Título: Violência é o que mais mata mulheres em Recife
Autor: Lins, Letícia
Fonte: O Globo, 11/02/2007, O País, p. 15

Assassinatos por arma de fogo, facadas e espancamentos somam 11,11 por cem mil, dobro da média nacional.

Letícia Lins

RECIFE. Os homicídios já são a principal causa de morte das mulheres em idade reprodutiva em Recife. É essa a conclusão de um estudo feito com base em dados da Secretaria de Saúde da cidade, analisados pelo médico Glaucius Cassiano Nascimento em sua tese de mestrado na Faculdade de Medicina da Universidade de Pernambuco.

Mortes por arma de fogo, facadas ou espancamentos de adolescentes e adultas somam 11,11 por cada grupo de cem mil mulheres. O pesquisador analisou 5.165 atestados de óbitos de mulheres com idades entre 10 e 49 anos abrangendo 84 meses, de 1997 a 2004. A taxa é o dobro da média nacional: no país, a estimativa é de que 5,6 mulheres são assassinadas para cada grupo de cem mil.

Até o início da década passada os assassinatos ocupavam o terceiro lugar nos obituários de mulheres da mesma faixa etária. Derrames e infartos eram as causas de morte mais comuns, situação que se inverte no fim dos anos 90, quando a violência de gênero explodiu no estado.

O estudo de Nascimento mostra que os homicídios são 8,54% da mortalidade por causas específicas das mulheres, à frente das doenças cerebrovasculares (7,55%), dos infartos (6,43%), do câncer de mama (5,07%) e de doenças virais, como a Aids (5%). De acordo com o estudo, os homicídios ocorreram por armas de fogo (81,80%), objeto cortante ou penetrante (8,39%), enforcamento, estrangulamento ou sufocação (3,85%).

Cresce também número de assassinatos de meninas

Os dados não surpreenderam o Fórum de Mulheres de Pernambuco e entidades feministas. Nas vigílias que fazem todos os meses nas ruas de Recife pelo fim da violência, elas assinalam com placas e cruzes o número de mulheres mortas a cada mês: só em janeiro foram 27. No ano passado, 319 mulheres foram assassinadas em Pernambuco, contra 274 em 2005, 263 em 2004 e 247 em 2003. A diretora do Departamento de Polícia da Mulher, Verônica Azevedo, anunciou um mutirão para investigar os 36 assassinatos das mulheres de 2007 e agilizar os inquéritos que se acumulam.

As mulheres do Fórum reclamam que a impunidade é grande mesmo com a Lei Maria da Penha, que impõe penas mais severas aos agressores. Segundo Eleonora Pereira, uma das coordenadoras do Fórum, as altas taxas de assassinatos divulgadas no fim do ano passado pela Diretoria de Polícia da Mulher escondem outro número dramático: o de meninas mortas.

Entre as 319 vítimas fatais de 2006, 32 tinham até 15 anos. Em 2007, já foram quatro as adolescentes assassinadas, e pelo menos 26 garotas desapareceram no estado. Sete entidades publicaram um cartaz com 16 fotos de crianças e adolescentes desaparecidos: nove meninas e sete meninos. Dos garotos, só um não apareceu. As meninas permanecem sumidas. As autoridades temem que elas tenham tido o mesmo destino de três garotas desaparecidas, que foram encontradas mortas.

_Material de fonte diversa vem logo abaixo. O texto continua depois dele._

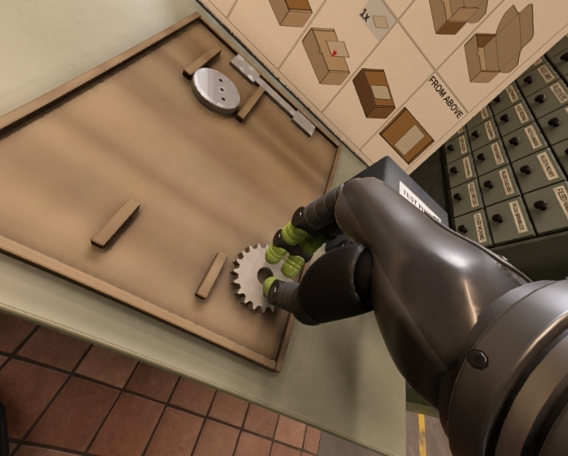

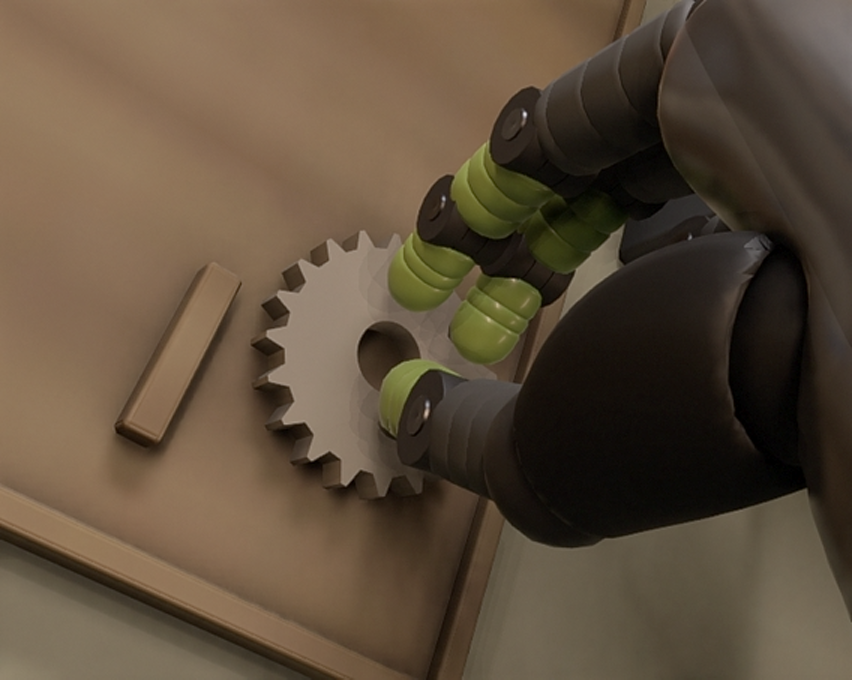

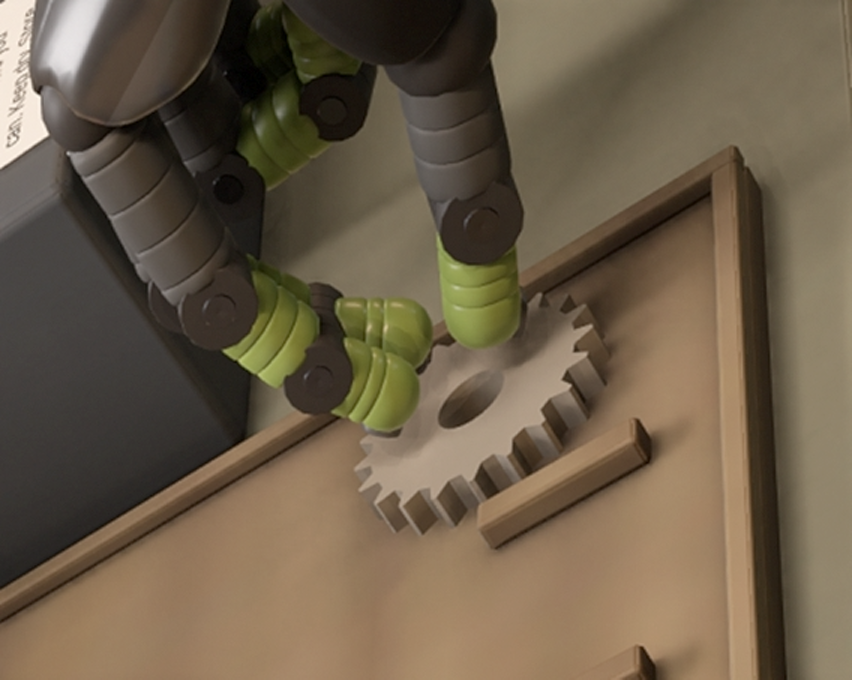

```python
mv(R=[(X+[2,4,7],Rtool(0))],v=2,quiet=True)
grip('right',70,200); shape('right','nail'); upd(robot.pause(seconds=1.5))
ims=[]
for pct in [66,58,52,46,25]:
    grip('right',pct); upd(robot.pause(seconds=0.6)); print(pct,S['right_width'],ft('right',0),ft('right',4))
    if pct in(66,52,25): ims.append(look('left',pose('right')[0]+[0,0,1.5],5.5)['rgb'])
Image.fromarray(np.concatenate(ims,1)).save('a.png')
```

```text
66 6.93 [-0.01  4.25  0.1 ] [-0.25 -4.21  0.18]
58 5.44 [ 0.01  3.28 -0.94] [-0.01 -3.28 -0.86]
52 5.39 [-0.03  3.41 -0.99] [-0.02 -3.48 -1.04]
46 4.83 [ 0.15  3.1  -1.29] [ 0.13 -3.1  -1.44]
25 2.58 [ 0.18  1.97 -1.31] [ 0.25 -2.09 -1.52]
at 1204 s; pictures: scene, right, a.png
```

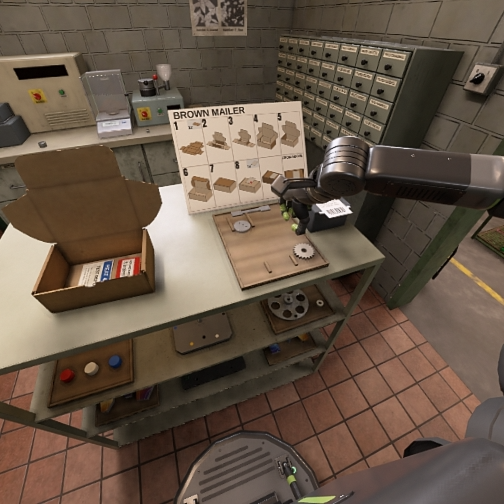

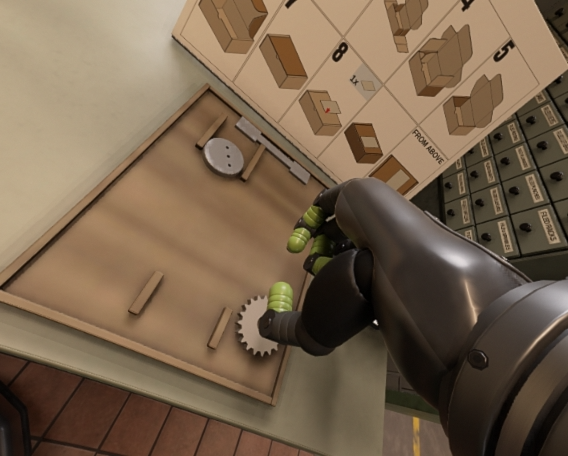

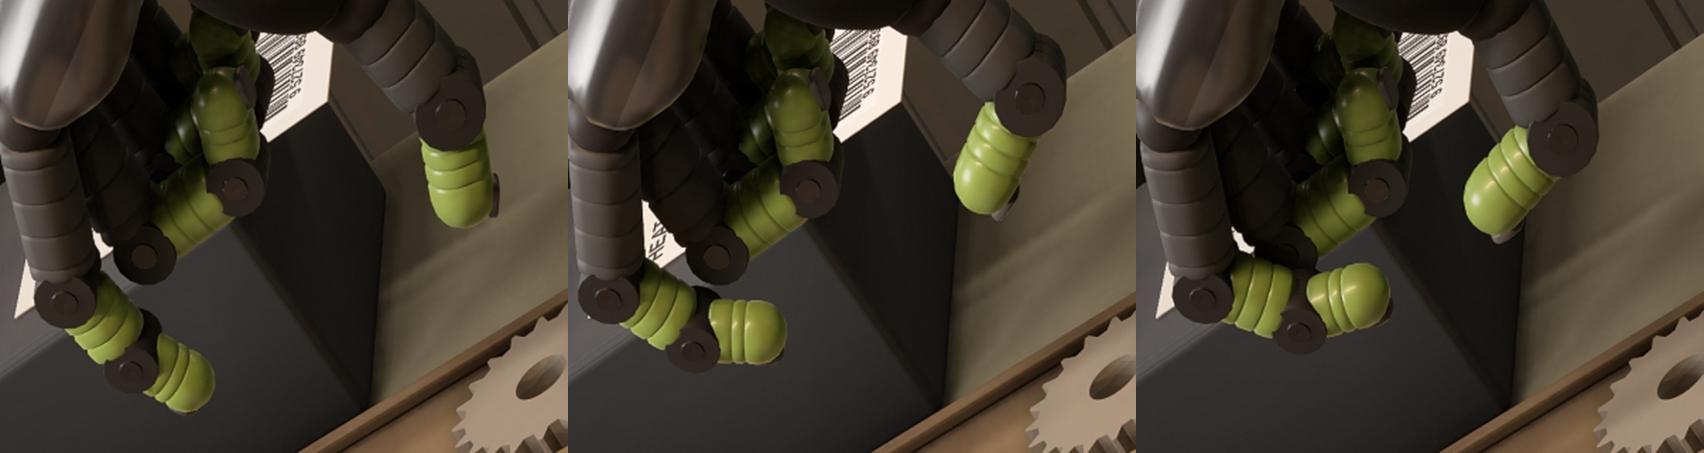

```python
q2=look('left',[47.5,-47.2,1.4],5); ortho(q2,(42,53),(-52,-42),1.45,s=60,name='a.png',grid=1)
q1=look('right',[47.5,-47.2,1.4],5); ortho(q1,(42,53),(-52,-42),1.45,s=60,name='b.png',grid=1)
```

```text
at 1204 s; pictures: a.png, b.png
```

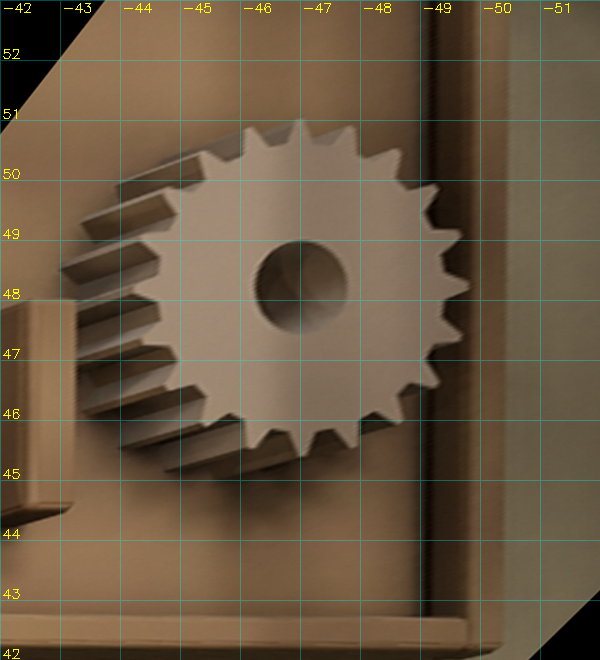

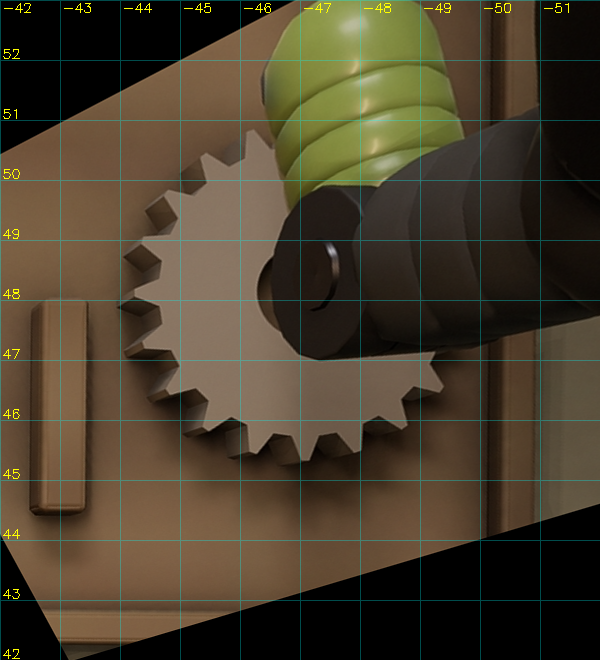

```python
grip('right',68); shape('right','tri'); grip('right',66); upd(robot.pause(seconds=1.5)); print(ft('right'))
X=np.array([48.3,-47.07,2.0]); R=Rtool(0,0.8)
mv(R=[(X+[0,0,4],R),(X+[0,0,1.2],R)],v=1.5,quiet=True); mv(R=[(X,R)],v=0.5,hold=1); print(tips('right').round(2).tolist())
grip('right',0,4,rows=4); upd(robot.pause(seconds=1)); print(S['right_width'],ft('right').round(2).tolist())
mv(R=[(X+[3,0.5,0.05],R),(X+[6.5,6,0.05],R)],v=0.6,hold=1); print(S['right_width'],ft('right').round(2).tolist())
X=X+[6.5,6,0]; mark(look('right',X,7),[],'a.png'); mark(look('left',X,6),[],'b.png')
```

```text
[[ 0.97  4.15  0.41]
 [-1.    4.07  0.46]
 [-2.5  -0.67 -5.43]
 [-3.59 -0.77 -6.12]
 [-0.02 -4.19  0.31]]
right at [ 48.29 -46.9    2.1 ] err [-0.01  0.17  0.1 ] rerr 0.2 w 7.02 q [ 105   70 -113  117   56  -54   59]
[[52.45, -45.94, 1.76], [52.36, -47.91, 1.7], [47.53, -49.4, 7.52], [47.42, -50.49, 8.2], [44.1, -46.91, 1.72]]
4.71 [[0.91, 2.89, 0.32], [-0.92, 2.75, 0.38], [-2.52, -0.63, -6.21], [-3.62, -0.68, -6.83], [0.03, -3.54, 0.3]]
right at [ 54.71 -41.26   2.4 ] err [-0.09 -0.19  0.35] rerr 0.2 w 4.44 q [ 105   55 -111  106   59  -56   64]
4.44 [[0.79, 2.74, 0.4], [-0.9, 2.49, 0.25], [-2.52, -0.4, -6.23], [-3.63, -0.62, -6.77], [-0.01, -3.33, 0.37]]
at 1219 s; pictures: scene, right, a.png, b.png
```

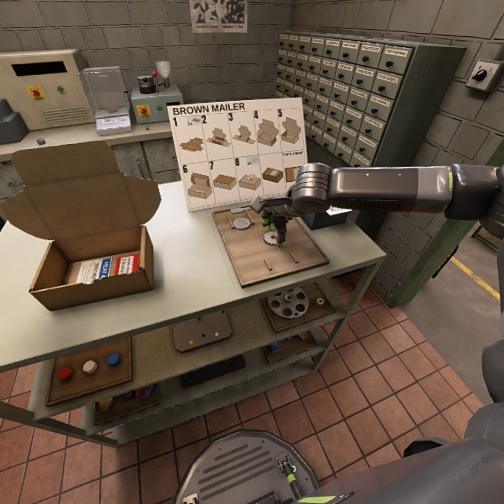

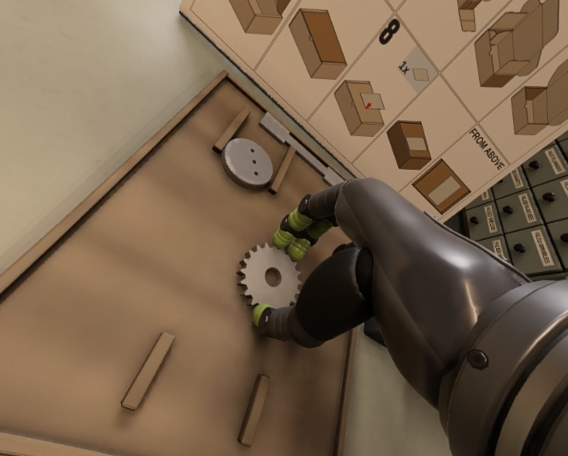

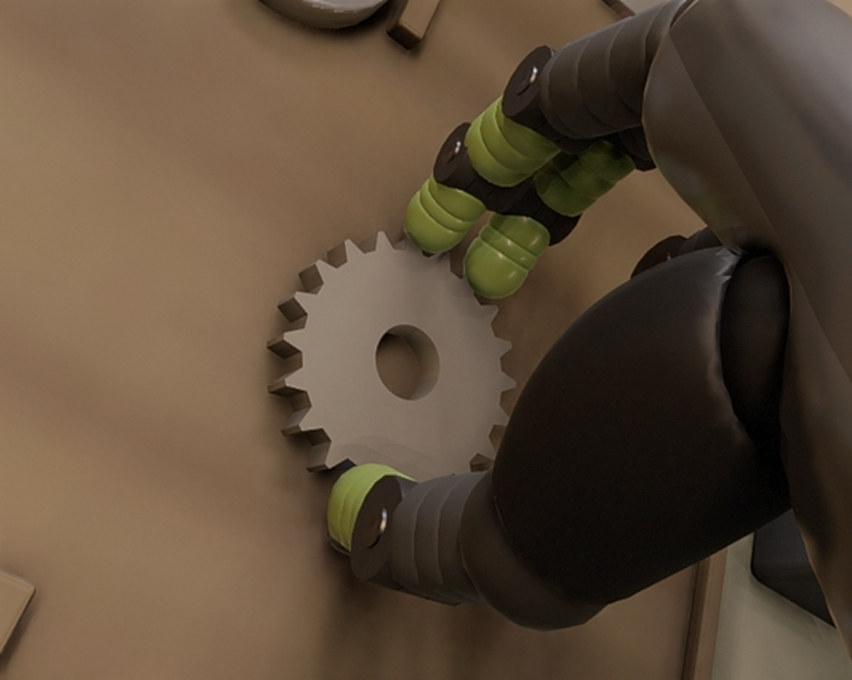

Foi o caso de Sabrina Hellen Martins Pereira, de 13 anos, assassinada pelo garçom Anderson Bezerra da Rocha, de 24. Ele a seqüestrou e estuprou porque a menina não correspondia a seu assédio. Localizado pela comunidade, ele foi entregue à polícia. Outra história recente de sumiço foi a de Amanda Beatriz de Oliveira, de 16 anos, estuprada, espancada e morta por Geison Duarte da Silva, de 20. Geison foi denunciado à polícia pela mãe e está preso em Recife.

O governo de Pernambuco criou uma Secretaria da Mulher e diz que a investigação dos crimes é prioridade, e afirma que o combate à violência de gênero vai ser um dos eixos da política de segurança que está sendo construída para o estado.